Giovedì 20 febbraio, alle 20.30, il violinista David Garrett si esibirà in concerto al Teatro Carlo Felice. Per l’occasione sarà diretto dal maestro Johannes Wildner ed eseguirà il Concerto per violino e orchestra in Re maggiore, op. 77, e la Sinfonia n°1 in do minore, op. 68, di Johannes Brahms

Nell'attesa del concerto sinfonico, Garrett ha incontrato il pubblico genovese nel foyer del Carlo Felice e ha presentato Il violinista del diavolo, il film sulla vita di Niccolò Paganini che segna anche il suo debutto come attore, proprio nel ruolo del grande compositore: «Sono felicissimo di questa esperienza, ma rimarrà un caso unico. Ho scelto di recitare in questo film perché sono interessato da sempre alla storia di Paganini. È importante essere coscienti di ciò che si può fare ma, ancora di più, di ciò che non si può fare. Ci sono altri che sanno recitare molto meglio di me, ma io so suonare benissimo il violino», scherza Garrett, che continua: «Nessun attore al mondo avrebbe potuto suonare Paganini. Sono anche molto fiero di aver realizzato la colonna sonora del film assieme al mio amico Franck van der Heijden».
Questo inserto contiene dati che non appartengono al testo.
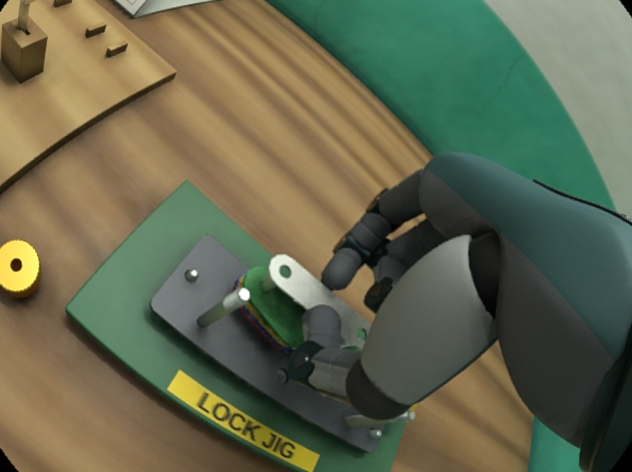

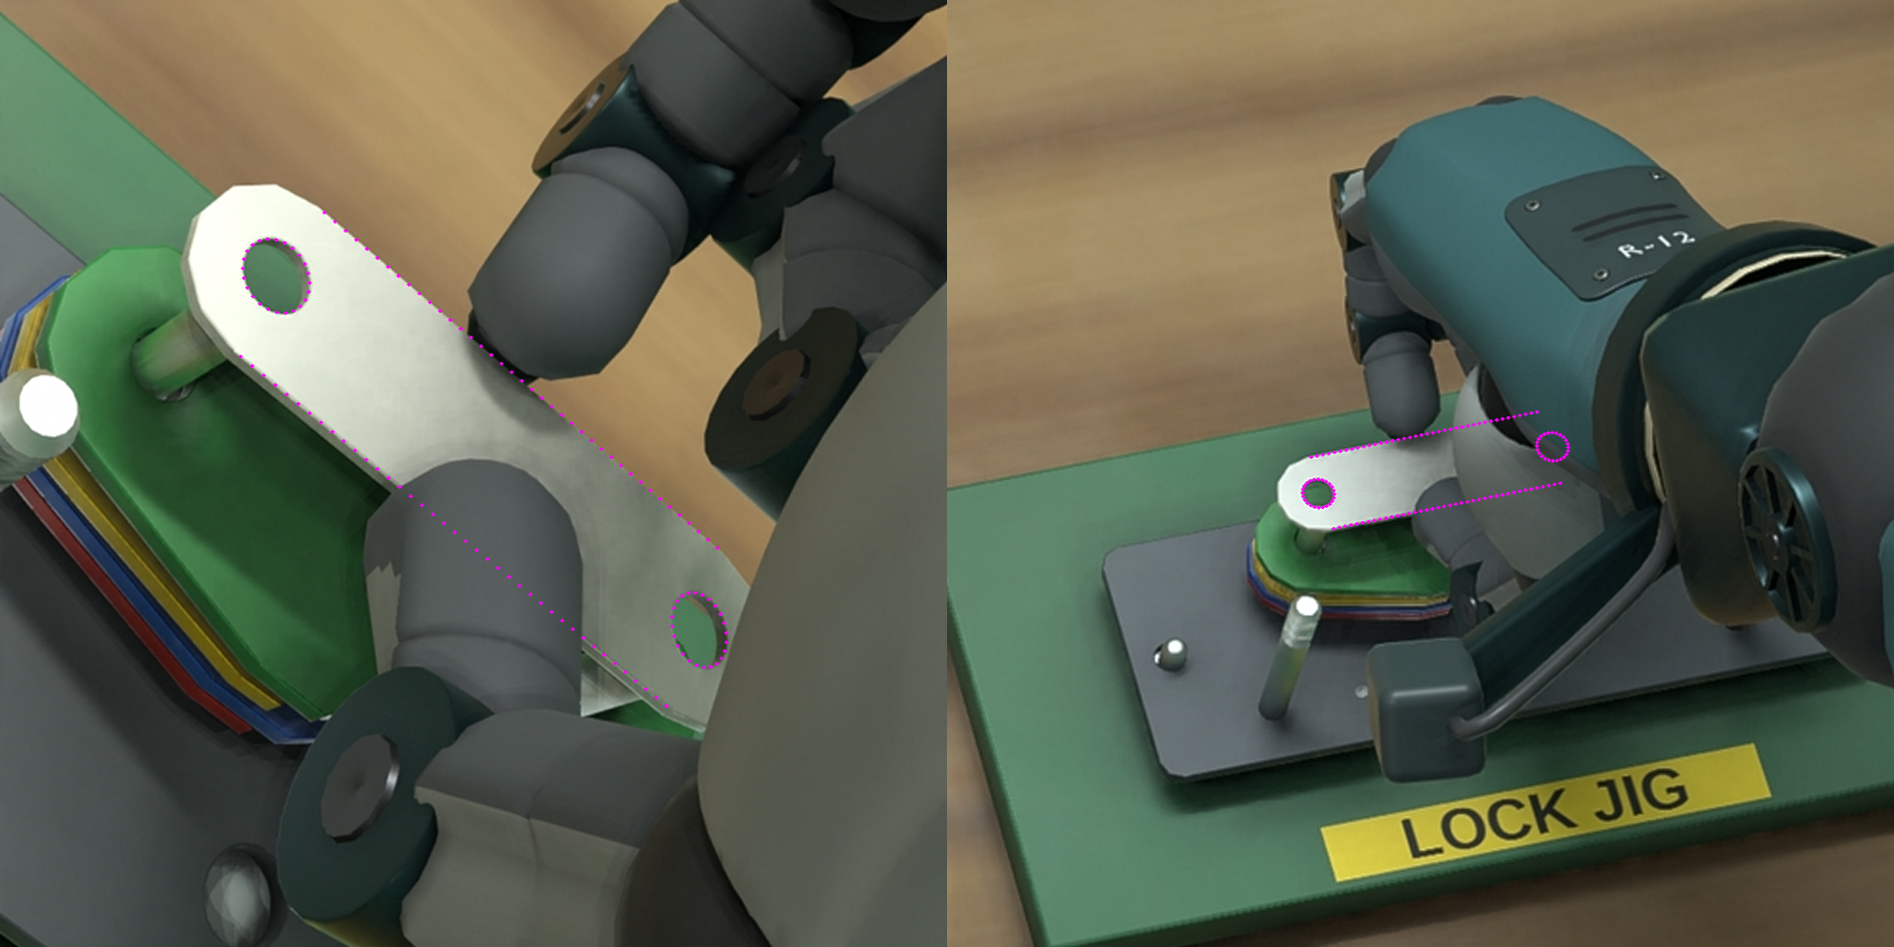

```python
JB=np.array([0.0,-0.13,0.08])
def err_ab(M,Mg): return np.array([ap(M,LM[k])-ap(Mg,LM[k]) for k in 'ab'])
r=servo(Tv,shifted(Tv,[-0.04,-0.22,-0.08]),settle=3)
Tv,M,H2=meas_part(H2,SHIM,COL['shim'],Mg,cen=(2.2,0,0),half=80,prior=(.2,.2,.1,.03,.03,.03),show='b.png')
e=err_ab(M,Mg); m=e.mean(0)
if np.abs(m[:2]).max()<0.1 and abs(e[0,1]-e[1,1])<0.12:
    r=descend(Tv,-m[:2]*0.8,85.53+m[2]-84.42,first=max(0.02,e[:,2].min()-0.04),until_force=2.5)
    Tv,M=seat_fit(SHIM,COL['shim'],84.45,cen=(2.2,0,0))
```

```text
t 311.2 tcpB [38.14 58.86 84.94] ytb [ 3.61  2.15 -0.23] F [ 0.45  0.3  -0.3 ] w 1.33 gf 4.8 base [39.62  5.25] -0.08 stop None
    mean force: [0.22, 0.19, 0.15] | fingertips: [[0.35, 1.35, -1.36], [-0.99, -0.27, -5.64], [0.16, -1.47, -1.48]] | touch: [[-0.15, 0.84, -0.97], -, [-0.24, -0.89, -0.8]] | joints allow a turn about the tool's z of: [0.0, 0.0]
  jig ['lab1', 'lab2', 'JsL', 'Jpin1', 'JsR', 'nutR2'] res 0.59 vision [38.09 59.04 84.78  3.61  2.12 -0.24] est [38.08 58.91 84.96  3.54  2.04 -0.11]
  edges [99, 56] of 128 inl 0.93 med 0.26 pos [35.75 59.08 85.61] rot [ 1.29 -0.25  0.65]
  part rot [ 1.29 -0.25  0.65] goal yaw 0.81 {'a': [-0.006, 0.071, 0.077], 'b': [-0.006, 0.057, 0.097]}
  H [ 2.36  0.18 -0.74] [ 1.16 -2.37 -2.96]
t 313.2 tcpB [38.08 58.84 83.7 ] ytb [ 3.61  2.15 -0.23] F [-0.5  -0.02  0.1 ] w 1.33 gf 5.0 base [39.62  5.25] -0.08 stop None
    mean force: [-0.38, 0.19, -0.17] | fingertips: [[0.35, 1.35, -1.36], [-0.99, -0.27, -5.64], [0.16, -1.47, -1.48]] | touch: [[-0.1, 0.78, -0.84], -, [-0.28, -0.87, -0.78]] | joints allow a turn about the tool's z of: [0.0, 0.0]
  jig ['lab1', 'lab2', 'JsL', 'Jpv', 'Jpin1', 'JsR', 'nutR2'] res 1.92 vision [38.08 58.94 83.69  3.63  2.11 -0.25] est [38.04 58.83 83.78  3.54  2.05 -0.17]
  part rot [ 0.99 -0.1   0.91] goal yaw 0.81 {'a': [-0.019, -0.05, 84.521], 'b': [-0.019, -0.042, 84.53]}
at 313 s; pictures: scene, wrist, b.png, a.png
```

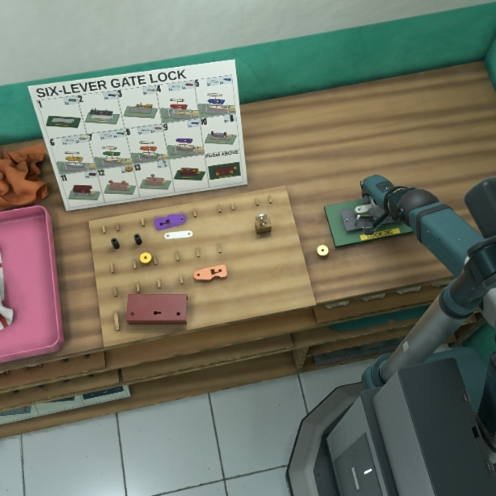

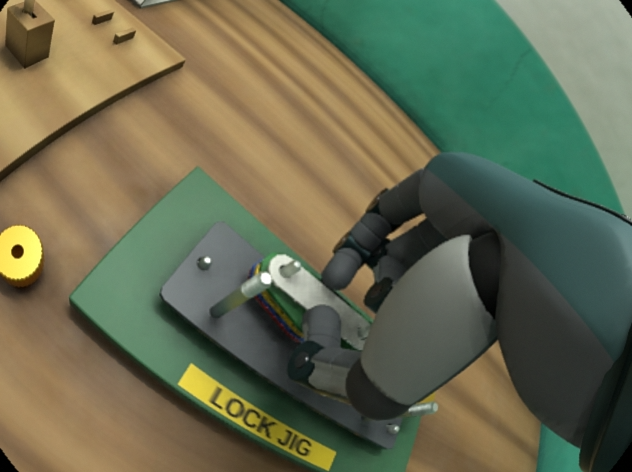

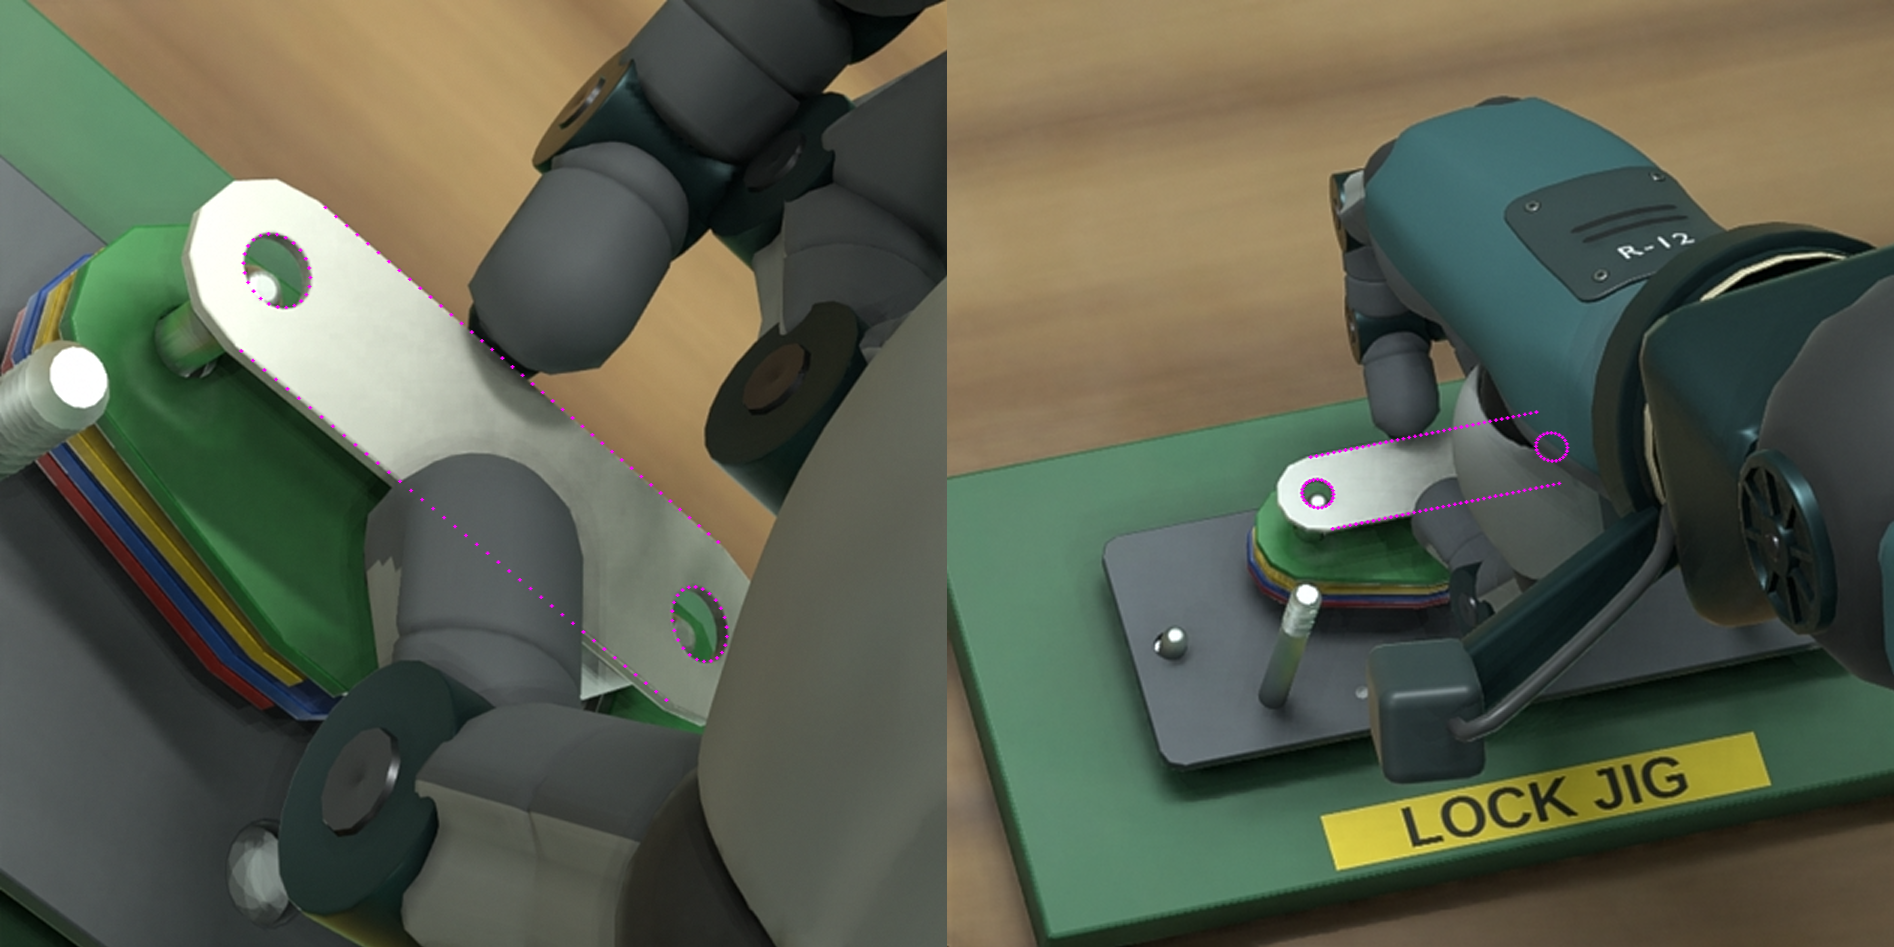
Il pubblico genovese ha accolto calorosamente il violinista tedesco. Diverse centinaia di persone, tra cui tante giovanissime, hanno riempito il foyer del Carlo Felice per vedere da vicino Garrett, che sembrava a tutti gli effetti una rock star. Sarà quel suo look finto trasandato, sarà l'innegabile avvenenza, saranno le capacità tecniche di violinista. Fatto sta che, in qualche maniera, Garrett è riuscito ad avvicinare i giovani alla musica sinfonica.

«È vero, ho fatto il modello a New York per pagarmi gli studi, ma credo che la bellezza possa tornare utile al massimo per i primi due secondi di un incontro. Negli anni a venire si deve dimostrare che si vale davvero», spiega Garrett. «Anche nella vita di Paganini ci sono quattro anni di cui non si sa nulla. Potrebbe aver fatto lo stesso. Quando si suona a certi livelli fin da giovanissimi, com'è successo a entrambi, si vivono tante pressioni, per cui ogni tanto si sente il bisogno di staccare».

Garrett si è detto onorato di essere nella città natale del grande compositore: «Oggi ho avuto l'opportunità di tenere in mano il cannone di Paganini (il violino Guarneri del Gesù, 1743, n.d.r.), conservato a Palazzo Tursi. È davvero il violino perfetto, fatto apposta per il violinista perfetto». Garrett ha anche dichiarato: «La prima cosa che ho fatto quando sono arrivato a Genova è stato chiedere di fare visita alla tomba di Paganini, ma mi hanno detto che è a Parma. Poi ho chiesto di vedere la sua casa, ma mi hanno risposto che è stata rasa al suolo per costruire una strada. Non nego che la cosa mi ha sconvolto». 

Per Garrett Paganini era «un genio, reso tale anche dalle sue insicurezze». A chi gli ha chiesto come mai spesso mixa rock e musica classica, Garrett ha risposto che non concepisce la divisione in generi musicali: «Esiste la musica. Punto. Paganini è stato il primo, duecento anni fa, a trasformare la musica popolare in musica classica. Esiste un violino prima e un violino dopo di lui».